July 24, 2016: the US has two major installations in Turkey: Izmir and Incirlik. Izmir is an "open" base and not much there except "command and control." Incirlik is the major base with active aircraft fighting ISIS and the home of a "NATO" presence with nuclear bombs. It is being reported tonight that there is a "massive" fire in / around Izmir. The fire will have a bigger impact on Turkish citizens than US personnel. There is talk that the fire was deliberately set, and is anti-American. One might be concerned that Erdogan is upping the ante to get an exiled Turkish political leader out of the US and back to Turkey to stand trial. The next step of course would be to shut down US activities at Incirlik Air Base but that would be an end to US participation from Turkey against ISIS. That may be a bridge too far for Erdogan.
July 23, 2016: update on "the forgotten war."
July 7, 2016: Baghdad hit.
July 4, 2016: Saudi Arabia hit.
July 3, 2016: nearly 100 killed in Baghdad by suicide bomber; another 200 injured.
July 2, 2016: from The Guardian --
Vice-president Joe Biden called Bahrain’s King Hamad bin Isa al-Khalifa to express “strong concerns”, the White House said late on Friday, alluding to a political crisis in the tiny island kingdom that threatens its close ties to the US, Saudi Arabia and other Gulf states.
In a description of the call, the White House said Biden and the king spoke of “recent negative developments in Bahrain and their implications for the wider region”.
On Thursday, an explosion south of the Bahraini capital, Manama, killed a woman and injured her three children. A day later, police said the blast was a “terrorist bombing” in the village of Eker and said officers had begun an investigation.
Violence has increased in Bahrain as the Sunni monarchy has cracked down on dissent among factions of the majority Shia population. Recent bombings have been blamed on radical Shia opposition groups, which were largely driven underground after failed protests in 2011.
About 1,200 troops from Saudi Arabia and 800 from the United Arab Emirates helped quash that uprising, which threatened to upend Bahrain as an Egyptian revolt had overthrown its government a month before.
In recent months, the Bahraini government has stripped away the citizenship of 250 people, including the country’s most prominent Shia cleric; suspended the largest Shia opposition group and extended a prison term for its leader; kept activists out of a United Nations human rights meeting; and rearrested a human rights activist for spreading “false news”.June 5, 2016: pretty minor in the big scheme of things, but simply another story that the Iraqi Army (with huge assist from the US) is still nowhere near able to take on the JV team. This story is from The New York Times and states it will be another day, another campaign, before US-Iraq can think about taking back Mosul. The situation is pretty pathetic.

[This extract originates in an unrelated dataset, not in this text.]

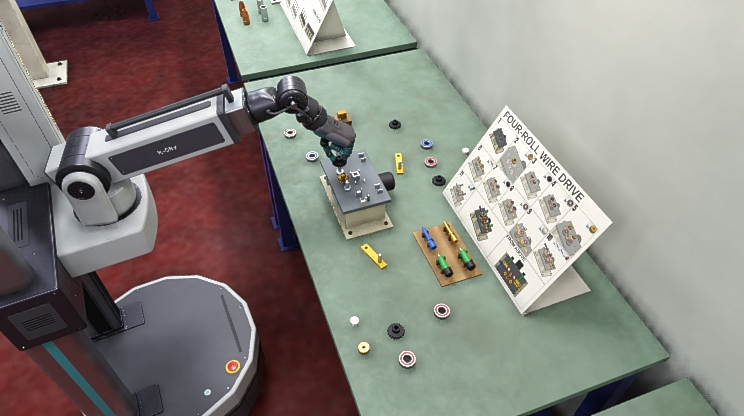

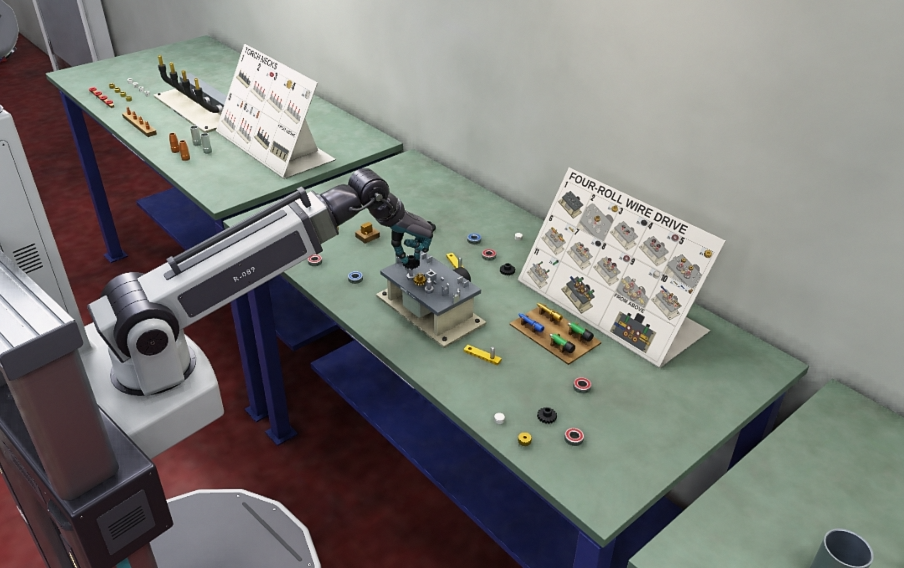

May 7, 2016: CNN is reporting that ties between Israel and Saudi are as close as ever; Saudi mulls nuclear weapons if Iran "breaks their nuclear deal." Saudi re-thinking Saudi-US relationship. Not mentioned in the article but this story comes on day it was announced the 80-year-old Saudi oil minster was ousted. Another story lurking is the close relationship developing between ISIS and Turkey. Last month it was reported that Turkey's relationship with the US is at a breaking point.
April 30, 2016: is Baghdad about to implode?
April 18, 2016: OPEC in tatters.
April 13, 2016: President Obama will visit Saudi Arabia to participate in the six-nation Gulf Cooperation Council on April 21, 2016, to "shore up US commitment there." [Update: I do not recall any major announcement following this visit.]
April 13, 2016: Iraq coming apart at the seams.
April 11, 2016: Iraqi Kurdistan President says spoke with Vice President Biden to discuss political crisis in Baghdad, review plans to liberate Mosul from Islamic State.
March 14, 2016: Putin orders Russian troops out of Syria; will maintain "presence."
March 10, 2016: end times for the Caliphate (ISIS); excellent update of the current situation in the war against ISIS.
February 22, 2016: heating up with major Saudi military exercise.
February 14, 2016: Putin rising; US marginalized in the Mideast.
January 31, 2016: a free-for-all in the Mideast. An existential crisis for Saudi Arabia, Iraq, Nigeria.
January 25, 2016: Mosul Dam could collapse.
January 13, 2016: from the NewStatesman: Behind Saudi Arabia’s bluster is a country that feels under grave threat.
Saudi Arabia feels with good reason more threatened than at any time in its modern history, at least since the subversive Kulturkampf of the 1950s and 1960s from Nasser’s Egypt.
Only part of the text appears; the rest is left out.